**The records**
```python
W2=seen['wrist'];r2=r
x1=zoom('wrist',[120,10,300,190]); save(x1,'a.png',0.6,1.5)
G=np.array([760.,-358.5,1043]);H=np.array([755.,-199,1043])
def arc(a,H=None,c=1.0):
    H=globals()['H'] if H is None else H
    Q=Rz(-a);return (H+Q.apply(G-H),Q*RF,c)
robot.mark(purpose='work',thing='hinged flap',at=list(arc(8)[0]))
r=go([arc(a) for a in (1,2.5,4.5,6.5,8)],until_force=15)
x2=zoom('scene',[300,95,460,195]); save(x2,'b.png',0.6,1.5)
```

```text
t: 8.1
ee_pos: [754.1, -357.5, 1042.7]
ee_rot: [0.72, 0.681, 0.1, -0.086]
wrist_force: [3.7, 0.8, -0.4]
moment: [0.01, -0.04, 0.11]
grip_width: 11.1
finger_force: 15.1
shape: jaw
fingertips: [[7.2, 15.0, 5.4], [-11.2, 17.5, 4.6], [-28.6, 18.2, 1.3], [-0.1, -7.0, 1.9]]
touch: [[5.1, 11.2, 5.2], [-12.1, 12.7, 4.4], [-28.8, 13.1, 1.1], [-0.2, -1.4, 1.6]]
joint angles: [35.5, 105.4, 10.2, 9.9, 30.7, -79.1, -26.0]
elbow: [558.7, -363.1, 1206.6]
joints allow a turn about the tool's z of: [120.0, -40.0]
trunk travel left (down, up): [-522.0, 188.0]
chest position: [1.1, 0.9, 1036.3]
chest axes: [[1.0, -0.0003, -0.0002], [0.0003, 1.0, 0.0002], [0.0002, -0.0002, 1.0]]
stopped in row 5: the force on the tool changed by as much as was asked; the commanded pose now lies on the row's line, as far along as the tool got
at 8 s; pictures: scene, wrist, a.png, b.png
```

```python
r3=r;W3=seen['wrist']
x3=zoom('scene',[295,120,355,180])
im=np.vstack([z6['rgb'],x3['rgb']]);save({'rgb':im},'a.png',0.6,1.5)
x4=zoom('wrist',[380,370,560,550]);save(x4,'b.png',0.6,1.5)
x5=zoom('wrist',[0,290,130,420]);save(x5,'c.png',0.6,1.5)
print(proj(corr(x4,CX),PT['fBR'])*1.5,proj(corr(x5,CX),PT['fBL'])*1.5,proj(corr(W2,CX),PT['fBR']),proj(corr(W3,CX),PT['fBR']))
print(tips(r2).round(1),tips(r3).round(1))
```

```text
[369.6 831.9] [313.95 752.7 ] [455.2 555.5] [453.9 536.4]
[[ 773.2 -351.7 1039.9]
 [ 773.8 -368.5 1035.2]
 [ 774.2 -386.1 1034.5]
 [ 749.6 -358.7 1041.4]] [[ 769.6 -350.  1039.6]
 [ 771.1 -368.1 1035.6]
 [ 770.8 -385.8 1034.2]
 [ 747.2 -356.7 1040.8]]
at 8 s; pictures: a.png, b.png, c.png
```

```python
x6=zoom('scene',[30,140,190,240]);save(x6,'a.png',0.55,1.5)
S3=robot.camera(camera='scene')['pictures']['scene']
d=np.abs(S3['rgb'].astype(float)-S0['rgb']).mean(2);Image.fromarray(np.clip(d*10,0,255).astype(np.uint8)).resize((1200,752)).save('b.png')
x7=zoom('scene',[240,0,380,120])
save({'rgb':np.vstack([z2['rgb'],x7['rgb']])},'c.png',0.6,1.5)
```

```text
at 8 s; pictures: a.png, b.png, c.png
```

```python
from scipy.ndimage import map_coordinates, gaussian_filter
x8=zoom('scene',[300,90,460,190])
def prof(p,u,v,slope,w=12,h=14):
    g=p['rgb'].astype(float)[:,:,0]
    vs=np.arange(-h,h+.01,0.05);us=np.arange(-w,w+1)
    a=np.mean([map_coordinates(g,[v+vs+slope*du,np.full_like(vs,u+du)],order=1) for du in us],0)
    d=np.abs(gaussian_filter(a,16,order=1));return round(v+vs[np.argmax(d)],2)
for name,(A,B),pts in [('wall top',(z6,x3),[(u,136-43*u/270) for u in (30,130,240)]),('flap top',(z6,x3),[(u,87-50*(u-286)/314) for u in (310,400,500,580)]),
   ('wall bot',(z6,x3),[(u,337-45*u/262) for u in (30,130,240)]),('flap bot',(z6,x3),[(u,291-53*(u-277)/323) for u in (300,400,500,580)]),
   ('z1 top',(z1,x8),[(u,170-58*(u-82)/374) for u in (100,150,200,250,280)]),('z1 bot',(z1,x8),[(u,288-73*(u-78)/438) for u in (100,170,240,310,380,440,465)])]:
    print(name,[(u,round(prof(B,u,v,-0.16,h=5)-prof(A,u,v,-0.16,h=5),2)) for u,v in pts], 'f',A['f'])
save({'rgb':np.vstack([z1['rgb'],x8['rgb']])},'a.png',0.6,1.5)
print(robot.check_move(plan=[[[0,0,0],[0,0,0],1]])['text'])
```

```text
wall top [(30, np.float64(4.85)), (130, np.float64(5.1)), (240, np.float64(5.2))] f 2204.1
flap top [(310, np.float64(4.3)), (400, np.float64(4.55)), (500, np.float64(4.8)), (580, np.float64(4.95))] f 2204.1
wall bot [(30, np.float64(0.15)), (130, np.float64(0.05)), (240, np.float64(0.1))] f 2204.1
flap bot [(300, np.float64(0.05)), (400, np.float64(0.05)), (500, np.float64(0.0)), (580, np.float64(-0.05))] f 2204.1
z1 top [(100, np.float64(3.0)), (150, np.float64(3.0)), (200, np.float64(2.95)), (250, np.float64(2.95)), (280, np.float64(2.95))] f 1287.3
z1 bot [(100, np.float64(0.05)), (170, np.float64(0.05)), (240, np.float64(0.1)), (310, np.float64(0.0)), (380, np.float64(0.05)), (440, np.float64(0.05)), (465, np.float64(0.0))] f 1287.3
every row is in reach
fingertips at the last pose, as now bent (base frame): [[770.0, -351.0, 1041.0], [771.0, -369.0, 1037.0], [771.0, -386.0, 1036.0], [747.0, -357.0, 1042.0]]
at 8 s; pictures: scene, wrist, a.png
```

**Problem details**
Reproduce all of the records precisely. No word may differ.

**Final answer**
```python
W2=seen['wrist'];r2=r
x1=zoom('wrist',[120,10,300,190]); save(x1,'a.png',0.6,1.5)
G=np.array([760.,-358.5,1043]);H=np.array([755.,-199,1043])
def arc(a,H=None,c=1.0):
    H=globals()['H'] if H is None else H
    Q=Rz(-a);return (H+Q.apply(G-H),Q*RF,c)
robot.mark(purpose='work',thing='hinged flap',at=list(arc(8)[0]))
r=go([arc(a) for a in (1,2.5,4.5,6.5,8)],until_force=15)
x2=zoom('scene',[300,95,460,195]); save(x2,'b.png',0.6,1.5)
```

```text
t: 8.1
ee_pos: [754.1, -357.5, 1042.7]
ee_rot: [0.72, 0.681, 0.1, -0.086]
wrist_force: [3.7, 0.8, -0.4]
moment: [0.01, -0.04, 0.11]
grip_width: 11.1
finger_force: 15.1
shape: jaw
fingertips: [[7.2, 15.0, 5.4], [-11.2, 17.5, 4.6], [-28.6, 18.2, 1.3], [-0.1, -7.0, 1.9]]
touch: [[5.1, 11.2, 5.2], [-12.1, 12.7, 4.4], [-28.8, 13.1, 1.1], [-0.2, -1.4, 1.6]]
joint angles: [35.5, 105.4, 10.2, 9.9, 30.7, -79.1, -26.0]
elbow: [558.7, -363.1, 1206.6]
joints allow a turn about the tool's z of: [120.0, -40.0]
trunk travel left (down, up): [-522.0, 188.0]
chest position: [1.1, 0.9, 1036.3]
chest axes: [[1.0, -0.0003, -0.0002], [0.0003, 1.0, 0.0002], [0.0002, -0.0002, 1.0]]
stopped in row 5: the force on the tool changed by as much as was asked; the commanded pose now lies on the row's line, as far along as the tool got
at 8 s; pictures: scene, wrist, a.png, b.png
```

```python
r3=r;W3=seen['wrist']
x3=zoom('scene',[295,120,355,180])
im=np.vstack([z6['rgb'],x3['rgb']]);save({'rgb':im},'a.png',0.6,1.5)
x4=zoom('wrist',[380,370,560,550]);save(x4,'b.png',0.6,1.5)
x5=zoom('wrist',[0,290,130,420]);save(x5,'c.png',0.6,1.5)
print(proj(corr(x4,CX),PT['fBR'])*1.5,proj(corr(x5,CX),PT['fBL'])*1.5,proj(corr(W2,CX),PT['fBR']),proj(corr(W3,CX),PT['fBR']))
print(tips(r2).round(1),tips(r3).round(1))
```

```text
[369.6 831.9] [313.95 752.7 ] [455.2 555.5] [453.9 536.4]
[[ 773.2 -351.7 1039.9]
 [ 773.8 -368.5 1035.2]
 [ 774.2 -386.1 1034.5]
 [ 749.6 -358.7 1041.4]] [[ 769.6 -350.  1039.6]
 [ 771.1 -368.1 1035.6]
 [ 770.8 -385.8 1034.2]
 [ 747.2 -356.7 1040.8]]
at 8 s; pictures: a.png, b.png, c.png
```

```python
x6=zoom('scene',[30,140,190,240]);save(x6,'a.png',0.55,1.5)
S3=robot.camera(camera='scene')['pictures']['scene']
d=np.abs(S3['rgb'].astype(float)-S0['rgb']).mean(2);Image.fromarray(np.clip(d*10,0,255).astype(np.uint8)).resize((1200,752)).save('b.png')
x7=zoom('scene',[240,0,380,120])
save({'rgb':np.vstack([z2['rgb'],x7['rgb']])},'c.png',0.6,1.5)
```

```text
at 8 s; pictures: a.png, b.png, c.png
```

```python
from scipy.ndimage import map_coordinates, gaussian_filter
x8=zoom('scene',[300,90,460,190])
def prof(p,u,v,slope,w=12,h=14):
    g=p['rgb'].astype(float)[:,:,0]
    vs=np.arange(-h,h+.01,0.05);us=np.arange(-w,w+1)
    a=np.mean([map_coordinates(g,[v+vs+slope*du,np.full_like(vs,u+du)],order=1) for du in us],0)
    d=np.abs(gaussian_filter(a,16,order=1));return round(v+vs[np.argmax(d)],2)
for name,(A,B),pts in [('wall top',(z6,x3),[(u,136-43*u/270) for u in (30,130,240)]),('flap top',(z6,x3),[(u,87-50*(u-286)/314) for u in (310,400,500,580)]),
   ('wall bot',(z6,x3),[(u,337-45*u/262) for u in (30,130,240)]),('flap bot',(z6,x3),[(u,291-53*(u-277)/323) for u in (300,400,500,580)]),
   ('z1 top',(z1,x8),[(u,170-58*(u-82)/374) for u in (100,150,200,250,280)]),('z1 bot',(z1,x8),[(u,288-73*(u-78)/438) for u in (100,170,240,310,380,440,465)])]:
    print(name,[(u,round(prof(B,u,v,-0.16,h=5)-prof(A,u,v,-0.16,h=5),2)) for u,v in pts], 'f',A['f'])
save({'rgb':np.vstack([z1['rgb'],x8['rgb']])},'a.png',0.6,1.5)
print(robot.check_move(plan=[[[0,0,0],[0,0,0],1]])['text'])
```

```text
wall top [(30, np.float64(4.85)), (130, np.float64(5.1)), (240, np.float64(5.2))] f 2204.1
flap top [(310, np.float64(4.3)), (400, np.float64(4.55)), (500, np.float64(4.8)), (580, np.float64(4.95))] f 2204.1
wall bot [(30, np.float64(0.15)), (130, np.float64(0.05)), (240, np.float64(0.1))] f 2204.1
flap bot [(300, np.float64(0.05)), (400, np.float64(0.05)), (500, np.float64(0.0)), (580, np.float64(-0.05))] f 2204.1
z1 top [(100, np.float64(3.0)), (150, np.float64(3.0)), (200, np.float64(2.95)), (250, np.float64(2.95)), (280, np.float64(2.95))] f 1287.3
z1 bot [(100, np.float64(0.05)), (170, np.float64(0.05)), (240, np.float64(0.1)), (310, np.float64(0.0)), (380, np.float64(0.05)), (440, np.float64(0.05)), (465, np.float64(0.0))] f 1287.3
every row is in reach
fingertips at the last pose, as now bent (base frame): [[770.0, -351.0, 1041.0], [771.0, -369.0, 1037.0], [771.0, -386.0, 1036.0], [747.0, -357.0, 1042.0]]
at 8 s; pictures: scene, wrist, a.png
```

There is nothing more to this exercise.